Essentially when a company is liquidated, a licensed insolvency practitioner is appointed to close the business down and realise as much money for outstanding creditors as possible. This is done by selling – or ‘liquidating’ – the insolvent company’s assets and paying these proceeds to those the company owes money to.

Due to the nature of an insolvent liquidation, there will not be sufficient funds within the business to allow for all creditors to recoup the full amount they are owed. Some will inevitably be left with a shortfall while others may miss out on payment entirely.

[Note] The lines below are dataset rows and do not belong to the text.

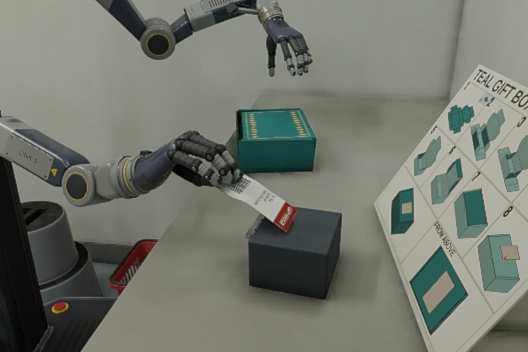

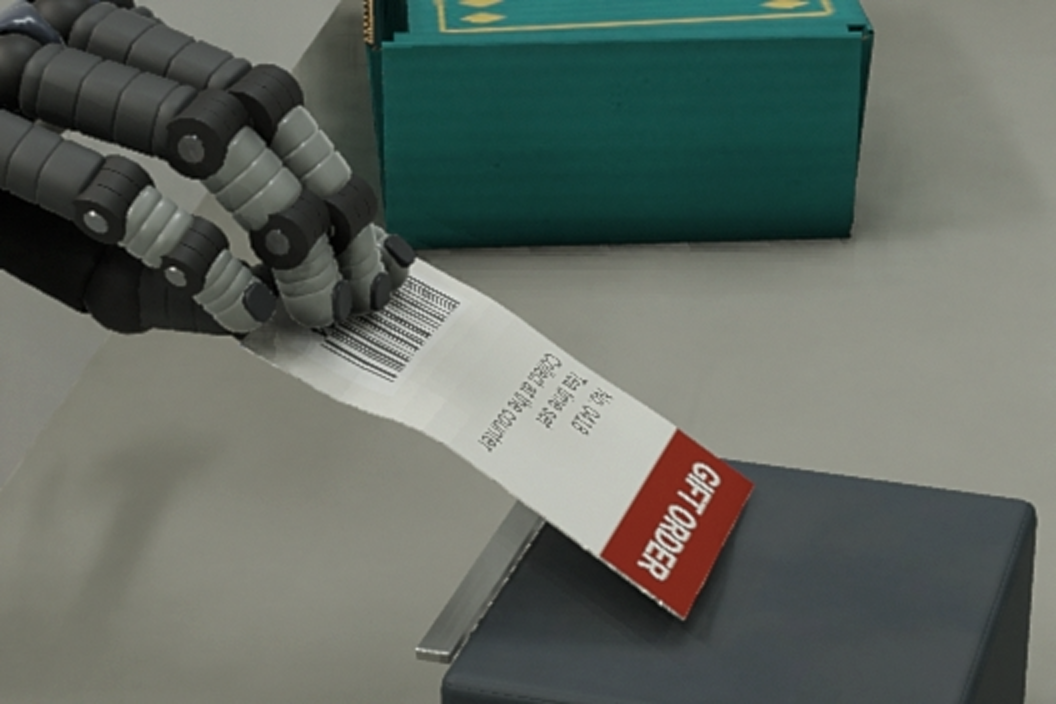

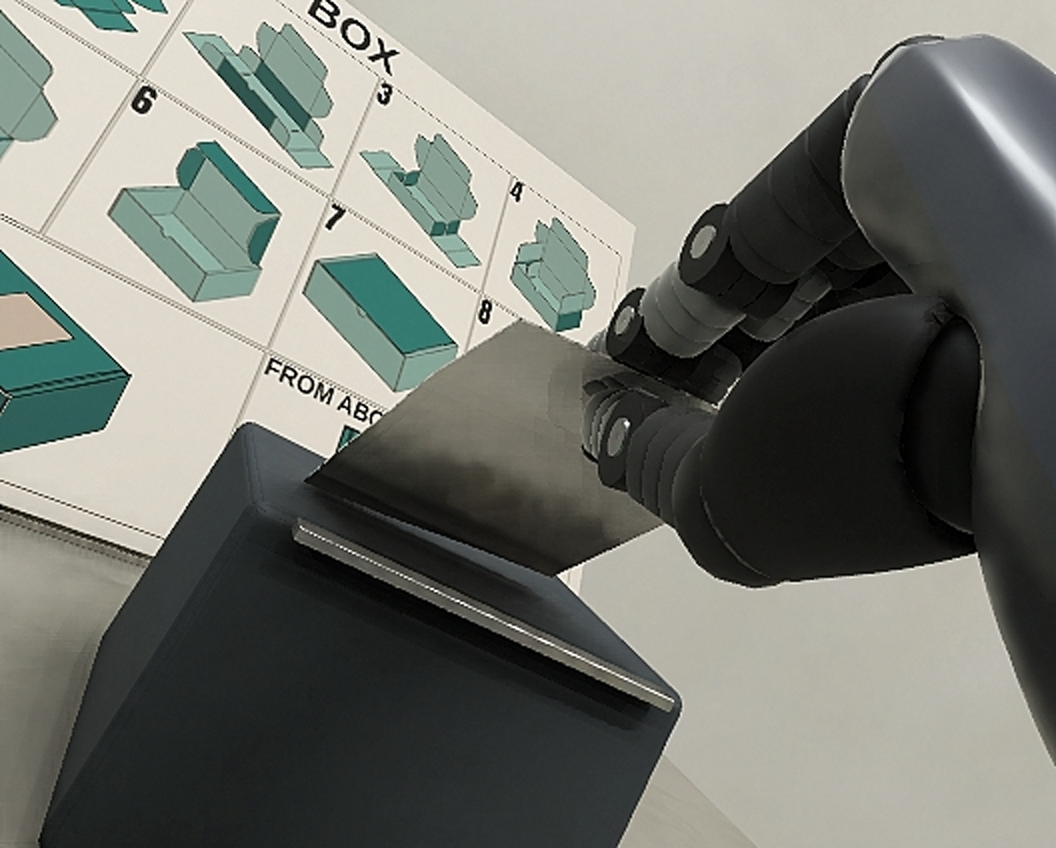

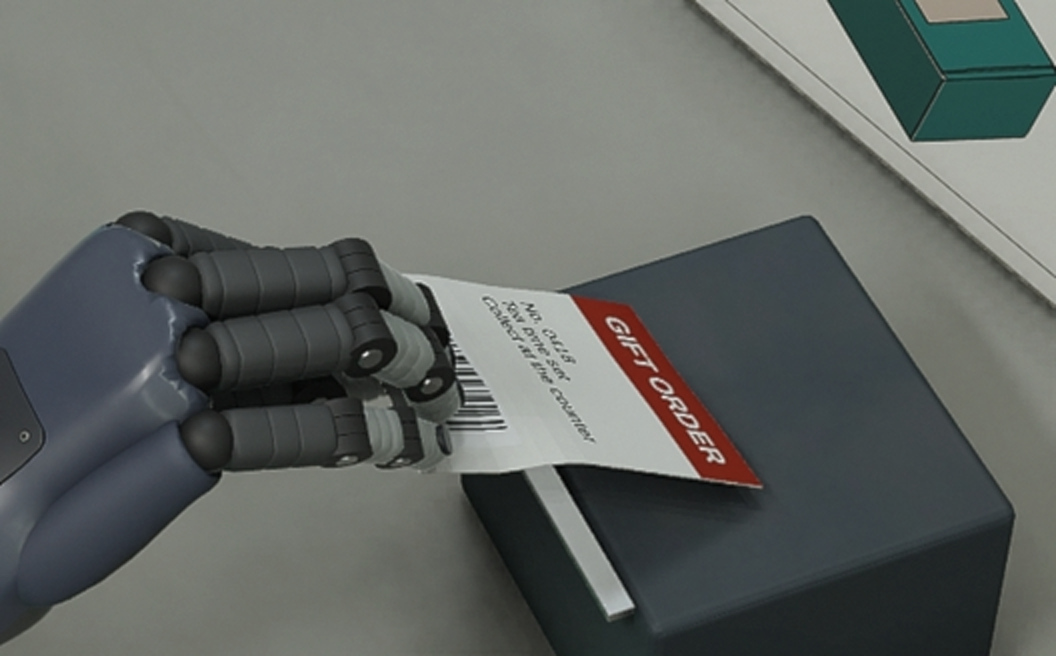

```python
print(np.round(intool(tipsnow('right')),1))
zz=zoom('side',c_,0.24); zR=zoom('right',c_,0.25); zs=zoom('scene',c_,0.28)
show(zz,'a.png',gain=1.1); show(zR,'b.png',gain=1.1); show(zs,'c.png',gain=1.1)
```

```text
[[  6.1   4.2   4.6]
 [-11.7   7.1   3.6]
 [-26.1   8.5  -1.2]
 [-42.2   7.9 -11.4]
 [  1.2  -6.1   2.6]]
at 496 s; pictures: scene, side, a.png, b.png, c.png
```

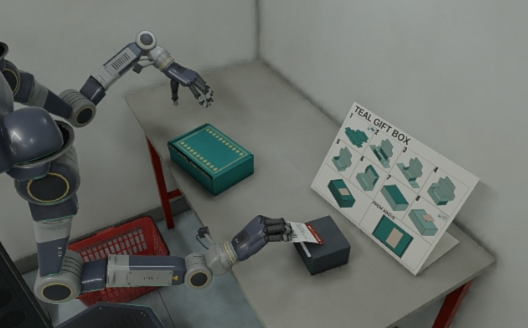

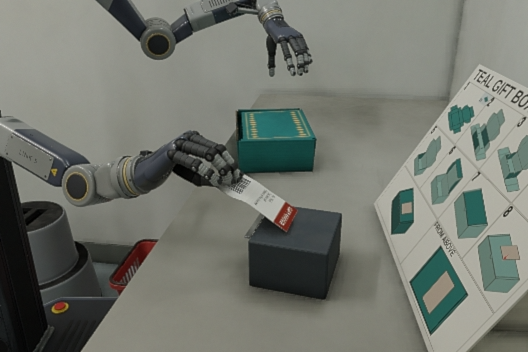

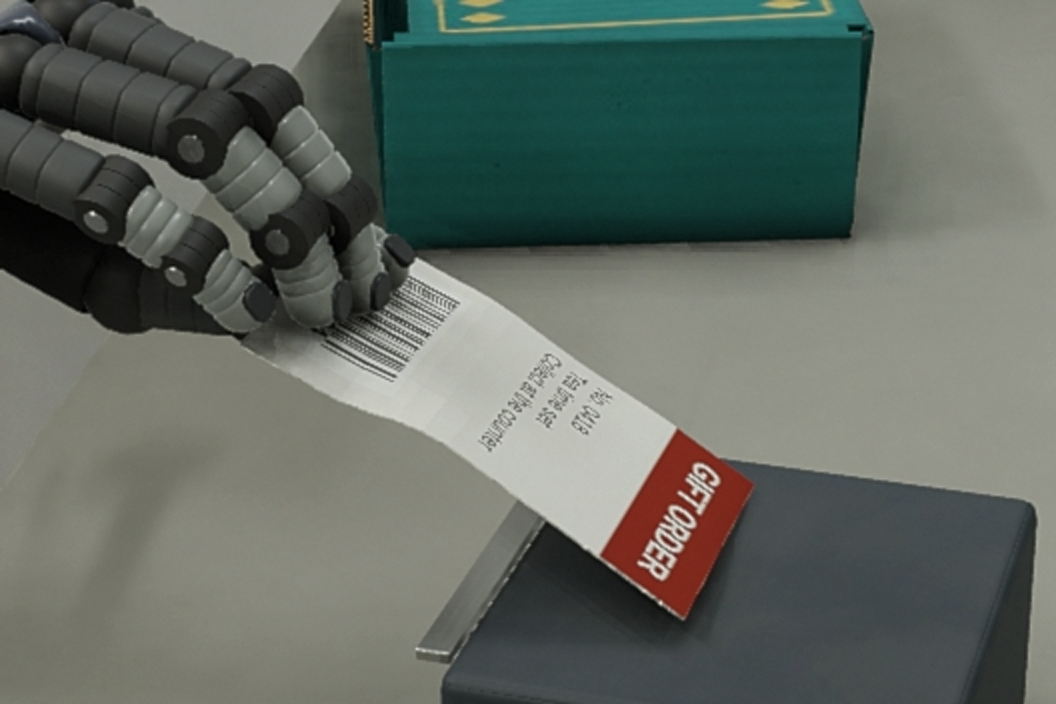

Who are preferential creditors?

In the event of a company becoming insolvent and entering into a formal insolvency process, such as a Creditors’ Voluntary Liquidation (CVL), some creditors stand a better chance of recovering the money they are owed than others. These are known as preferential – or preferred – creditors and they get priority over non-preferential creditors when the insolvency practitioner distributes funds.

When it comes to releasing funds to creditors, insolvency practitioners must follow a designated hierarchy of payment as set down in the Insolvency Act 1986. This determines the order in which creditors are paid, and the share of the available funds they are entitled to. The order is as follows:

  • Fixed charge holders – Secured creditors including mortgage providers and asset finance companies
  • Preferential creditors – Including employees
  • Secured creditors with a floating charge, and the ‘prescribed part’
  • Unsecured creditors – Makes up the majority of creditors in an insolvency case and includes unsecured bank loans and credit card providers, suppliers, landlords, contractors

What about HMRC – are they a preferential or non-preferential creditor?

Currently HMRC are non-preferential creditors, ranking among other unsecured creditors of the company. This means they typically see very little in the way of returns when an insolvent company goes into liquidation.

There are plans afoot to give HMRC secondary preferential status for certain tax debts including VAT, PAYE, and NICs. While they would be the lowest category of preferential creditors, this shift in status would still propel them up the pecking order when funds are distributed.

This move is expected to increase annual returns to HMRC by £195 million; this would be at the detriment to other unsecured creditors and floating charge holders who can expect their own returns to decrease at a similar level.